Garip Dede Dergahı Vakfı ve ADFE Genel Başkanı Celal Fırat, iktidara seslenerek, “Bir kez daha vurguluyoruz ki, cemevleri biz Kızılbaş Alevilerin ibadethanesidir. Kabul etseniz de etmezseniz de bu böyledir” dedi.
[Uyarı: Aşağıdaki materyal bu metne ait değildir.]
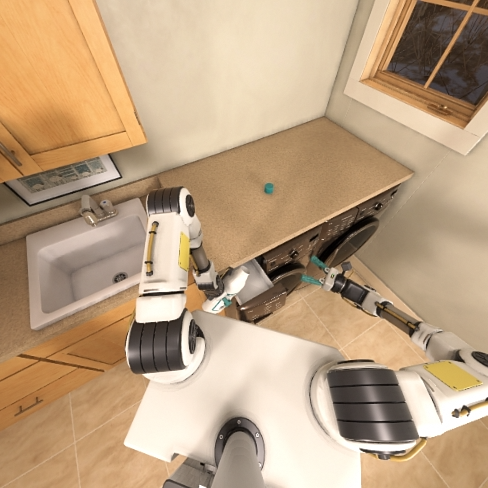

Garip Dede Dergahı Vakfı ve Alevi Dernekleri Federasyonu (ADFE) Genel Başkanı Celal Fırat, geçtiğimiz günlerde Cumhurbaşkanlığı kararnamesi ile açıklanan ‘Alevi – Bektaşi Kültür ve Cemevi Başkanlığı’nın kurulması ve cemevlerinin Kültür Bakanlığı’na bağlanmasına yönelik olarak sosyla medya hesabından yayınladığı video ile tepki gösterdi. Fırat, “Bir kez daha vurguluyoruz ki, cemevleri biz Kızılbaş Alevilerin ibadethanesidir. Kabul etseniz de etmezseniz de bu böyledir” dedi.
Garip Dede Dergahı Vakfı ve Alevi Dernekleri Federasyonu (ADFE) Genel Başkanı Celal Fırat, AK Parti iktidarının Alevi toplumunun ibadethanesi olan cemevlerine dönük asimilasyon girişimlerine yönelik olarak açıklamalarda bulundu.
Sosyal medya hesabından yayınladığı bir video ile son süreçte açıklanan ve cemevlerini Kültür Bakanlığı’na bağlama çabalarına ilişkin açıklamalarda bulundu.
‘Aleviler tebaanız değildir’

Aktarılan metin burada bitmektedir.